Сверху послышались шаги. Я подняла голову. Эндрю Грант бежал вниз по лестнице — и, надо сказать, бежал он как-то иначе, чем поднимался. Он промчался мимо нас, мельком кивнул, и я даже не успела открыть рта, чтобы его задержать, спросить, поговорить, объясниться — что угодно, — а он уже был у двери, а потом уже за дверью, а потом — я повернула голову к окну — уже садился в карету.
Я смотрела ему вслед, как карета удаляется по аллее, и думала: бедный мальчик. Правда, бедный. Прилетел весь окрылённый, улетел весь обкромсанный. Жизнь сурова.
Потом я обернулась. На лестнице стояла матушка.
В утреннем платье. В шали. С прямой спиной — не такой прямой, как у Эдвина, но тоже весьма убедительной. И с лицом — даже не знаю, как сказать. Строгим. Очень строгим. Тем самым строгим лицом, с которым в Саратове матери говорят: «Ну, доигралась?»
Она посмотрела на Эдвина.
— Эдвин, — сказала она ровно и громко, чтобы было слышно во всём холле, — я разрешаю взять Лиззи в жёны.
Пауза.
— Но если вы передумали — бегите за Эндрю.
Я чуть не села обратно на софу.
Эдвин чуть поклонился.
— Благодарю вас, леди Эмма. Я не передумал. Если мисс Макгрегор не возражает.
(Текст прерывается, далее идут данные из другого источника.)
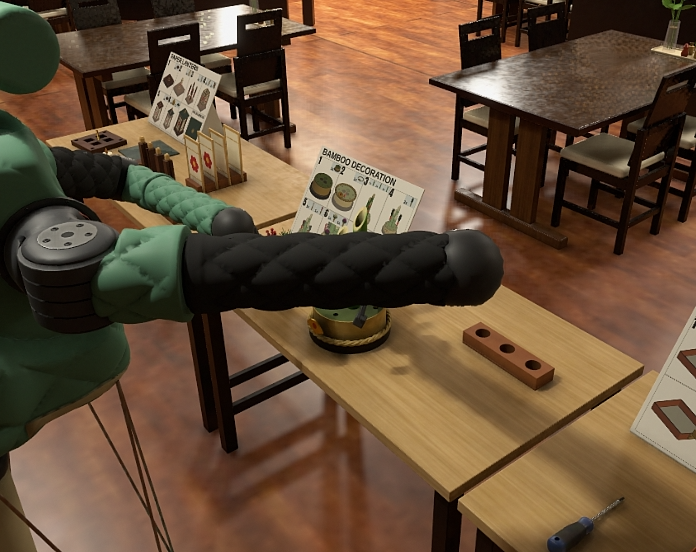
— Не возражаю, — пролепетала я.
И всё.
И всё, понимаете? Вот так вот, в холле, за двадцать секунд, между беглым Эндрю, между моим «побудьте со мной» и его «благодарю вас» — всё решилось. Всё. Конец. Я невеста.
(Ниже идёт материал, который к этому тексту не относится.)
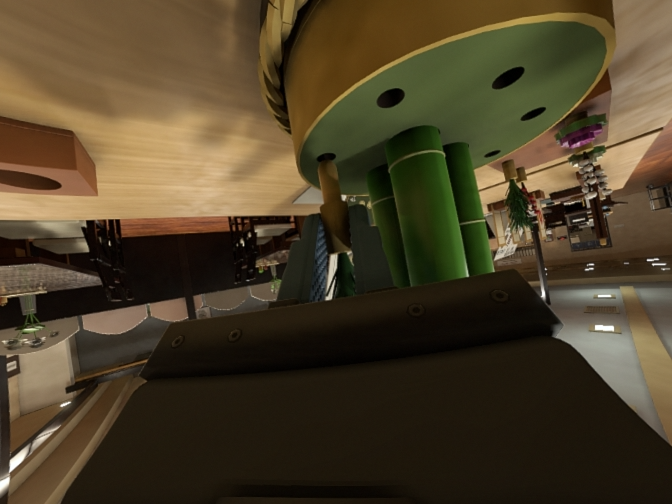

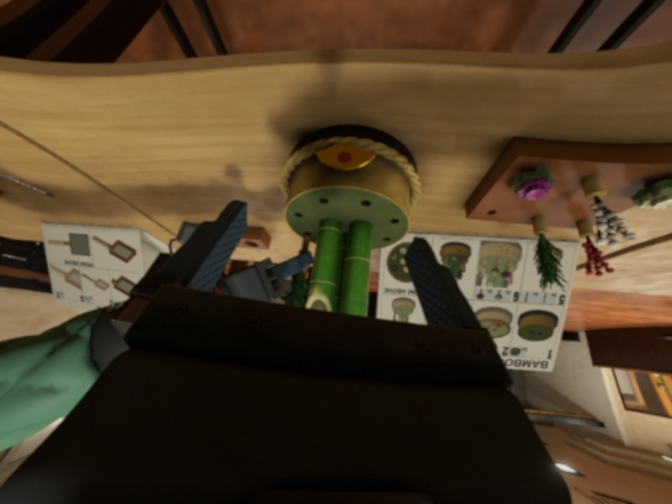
— Лиззи, за мной наверх, — сказала матушка тем тоном, каким уводят детей из чужого огорода. — Нечего стоять с женихом.
Я пошла наверх, путаясь в подоле платья, как умею только я. цепляясь за перила. Не оглядываясь.
Вот и всё. Эдвин — мой жених.
А как же попробовать пожить вместе сначала? А как же посмотреть, как он раскидывает носки по комнате, как он ест за завтраком, не разговаривает ли он во сне, не храпит ли, не оставляет ли волосы в раковине?
А как же сварить ему борщ и посмотреть, поморщится он или нет? А как же съездить вместе куда-нибудь на выходные, поссориться из-за ерунды, помириться, понять, выдерживаем ли мы друг друга, когда устали и голодны? А как же, как же все эти разумные, проверенные веками — то есть моими веками — способы понять, подходишь ты человеку или нет?
А вот так. Никак.
Здесь, оказывается, не пробуют. Здесь решают. Здесь просто матушка говорит «я разрешаю», жених говорит «благодарю», и всё — и ты уже невеста. И живешь без репетиций жизни, без черновика, а сразу на чистовик.
Определённо, в этом веке есть своя изюминка, подумала я, поднимаясь по ступенькам.
Вот так просто. И одновременно — так чудовищно сложно.